En realidad no es una película tan mala. Claro, es una película de explotación, fabricada con un bajo presupuesto para sacar provecho del actual auge de las bandas de moteros. Claro, tiene todos los clichés obligatorios, como una orgía y un par de peleas y mucha cerveza y hierba y comportamiento animal. ¿Qué esperabas? Películas como “Hell’s Angels on Wheels” se venden en base a sus títulos, sus temas y su publicidad de choque.

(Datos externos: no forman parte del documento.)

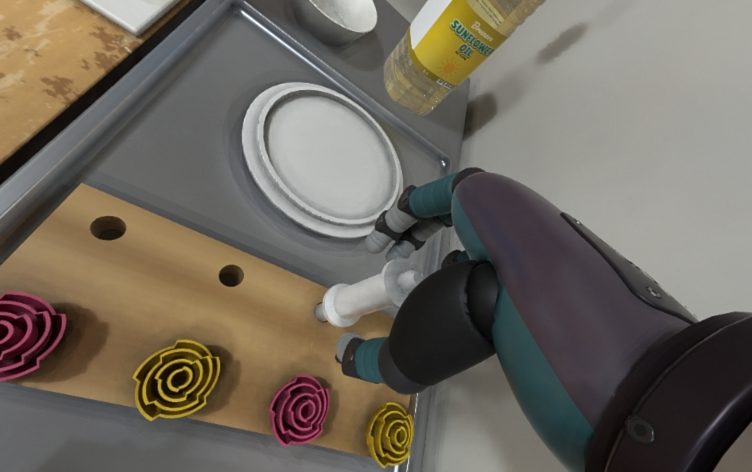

No se inscriben en los festivales de cine. La gente a la que le gustan pagará por verlas, independientemente de que la crítica dé o no su bendición. En consecuencia, sus directores tienen una gran libertad si lo desean. A veces el buen material se cuela en las películas de explotación sólo porque a nadie le importa lo suficiente como para evitarlo.

En las alturas

Es sencillamente imposible olvidar el conmovedor, conmovedor y conmovedor clímax de la épica película DDLJ. Esta es, sin duda, la primera escena que nos viene a la mente cuando escuchamos la palabra película y tren juntas. Con el golpeado, magullado y ensangrentado Raj de pie en el tren mirando hacia atrás mientras se aleja cada vez más de su amor, Simran intenta correr hacia él sólo para ser detenida por la mano de su padre agarrando su muñeca. <i>”Mujhe jaane dijiye bauji, por favor mujhe jaane dijiye”</i> Ella suplica y llora pero el bauji está furioso y no muestra ninguna emoción. Hasta que finalmente se suelta y dice las palabras que te derriten el corazón de inmediato. “Jaa Simran jaa jeele apni zindagi”. Y con eso, viene la carrera, la música, el canto y un final muy feliz..

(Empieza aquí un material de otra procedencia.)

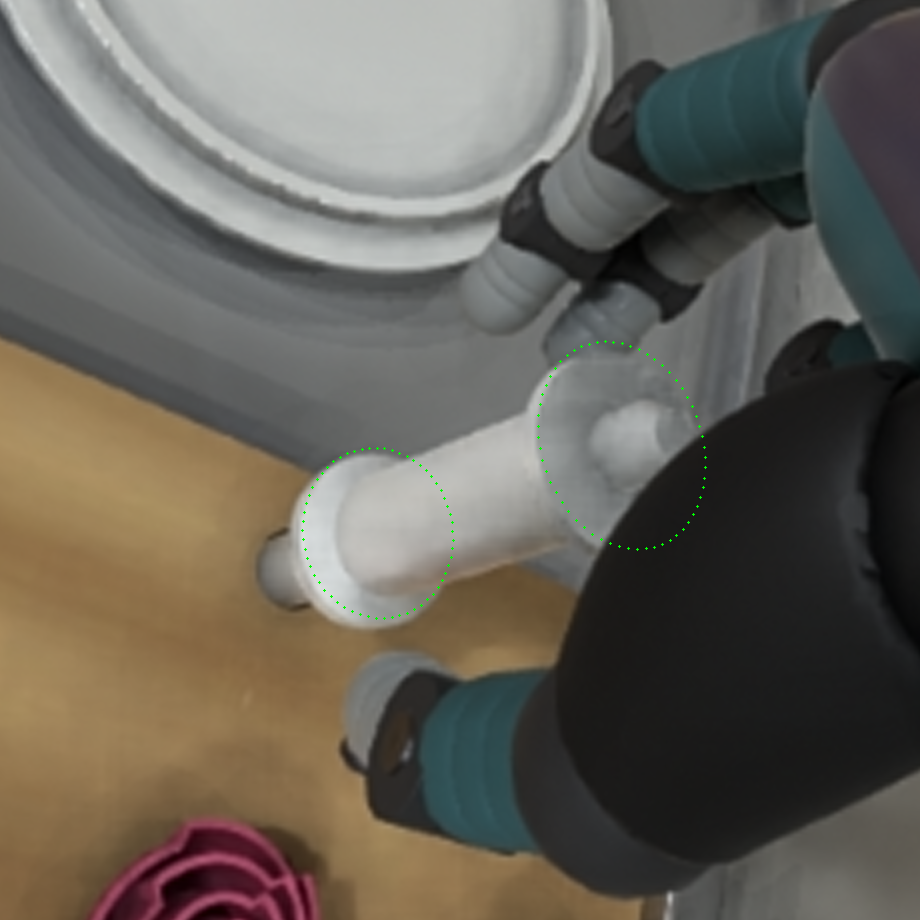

El ferrocarril tiene una conexión eterna con el cine indio. A lo largo de los años, los trenes han sido una parte integral de Bollywood y han desempeñado un papel importante en las películas. En algunas de las películas, los trenes no sólo han contribuido a la belleza visual, sino que también han participado como personajes en el guión de la película. Recordemos los momentos emblemáticos en los que las películas de Bollywood han contado con los ferrocarriles y han dejado una huella indeleble en el cine indio. Desde el romance hasta la acción, el drama y el misterio, los trenes siempre han embellecido las películas y han fascinado al público.

Hindle se despierta

El pasado mes de enero se cumplieron 40 años de la salida de la cadena de montaje en Irlanda del Norte de una maravilla futurista con alas de gaviota ideada por el inconformista John DeLorean. Llamado DeLorean o DMC-12, su carrocería de acero inoxidable, su forma esculpida y su aspecto moderno despertaron de inmediato la imaginación de los entusiastas del automóvil y de los productores de películas.

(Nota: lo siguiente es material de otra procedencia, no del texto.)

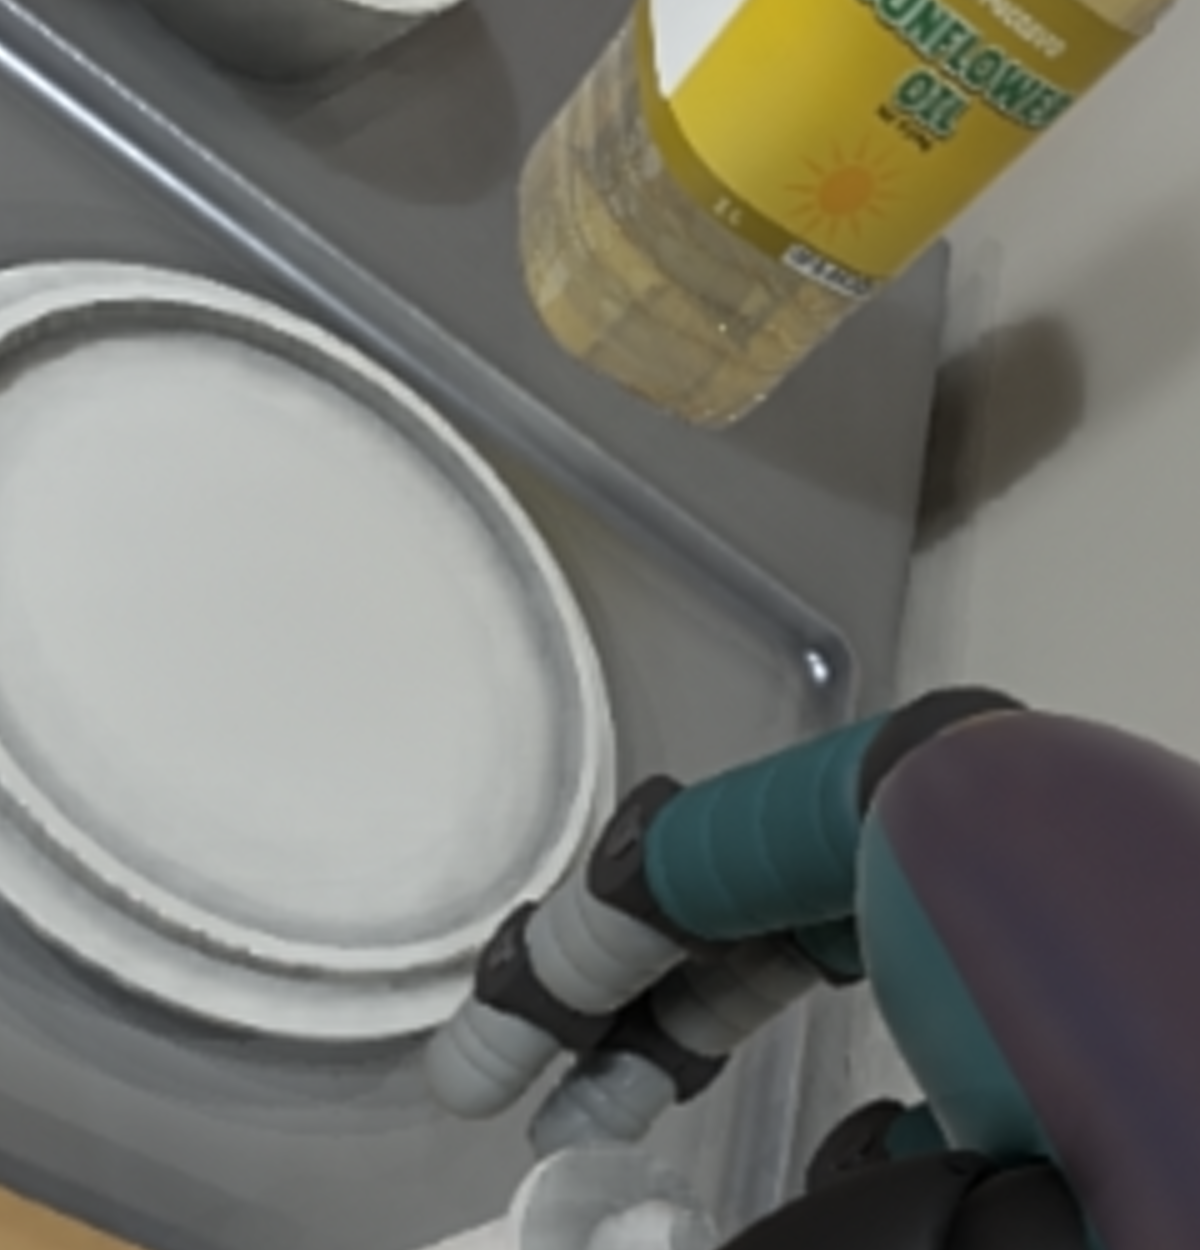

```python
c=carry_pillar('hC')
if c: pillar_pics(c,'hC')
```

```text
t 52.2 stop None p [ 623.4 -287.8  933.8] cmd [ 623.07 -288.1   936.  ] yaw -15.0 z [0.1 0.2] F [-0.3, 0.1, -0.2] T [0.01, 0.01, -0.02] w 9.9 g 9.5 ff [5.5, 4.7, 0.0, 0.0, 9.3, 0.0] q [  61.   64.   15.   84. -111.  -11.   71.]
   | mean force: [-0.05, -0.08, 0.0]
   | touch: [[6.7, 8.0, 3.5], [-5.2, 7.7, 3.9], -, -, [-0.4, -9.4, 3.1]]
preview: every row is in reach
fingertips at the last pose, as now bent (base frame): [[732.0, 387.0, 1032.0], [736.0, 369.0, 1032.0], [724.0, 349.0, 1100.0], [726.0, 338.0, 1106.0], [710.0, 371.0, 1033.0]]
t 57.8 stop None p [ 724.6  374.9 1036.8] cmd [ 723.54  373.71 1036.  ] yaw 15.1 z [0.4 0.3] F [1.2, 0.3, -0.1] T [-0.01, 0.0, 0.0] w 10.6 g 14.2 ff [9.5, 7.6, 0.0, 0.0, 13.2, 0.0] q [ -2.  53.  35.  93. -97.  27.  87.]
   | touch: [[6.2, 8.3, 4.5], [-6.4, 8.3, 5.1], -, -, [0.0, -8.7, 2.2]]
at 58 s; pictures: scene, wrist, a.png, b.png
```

Para muchos, el diseño distintivo del vehículo quedó grabado en sus mentes gracias a su uso en la película de 1985 “Regreso al futuro”. “A mi modo de ver”, decía el Dr. Emmett Brown en la película, “si vas a construir una máquina del tiempo en un coche, ¿por qué no hacerlo con algo de estilo?”.
El DMC-12, equipado con un condensador de flujo y alimentado con plutonio, se convirtió en un personaje tan importante en la franquicia de tres películas subsiguiente como el Marty McFly de Michael J. Fox o el Doc Brown de Christopher Lloyd.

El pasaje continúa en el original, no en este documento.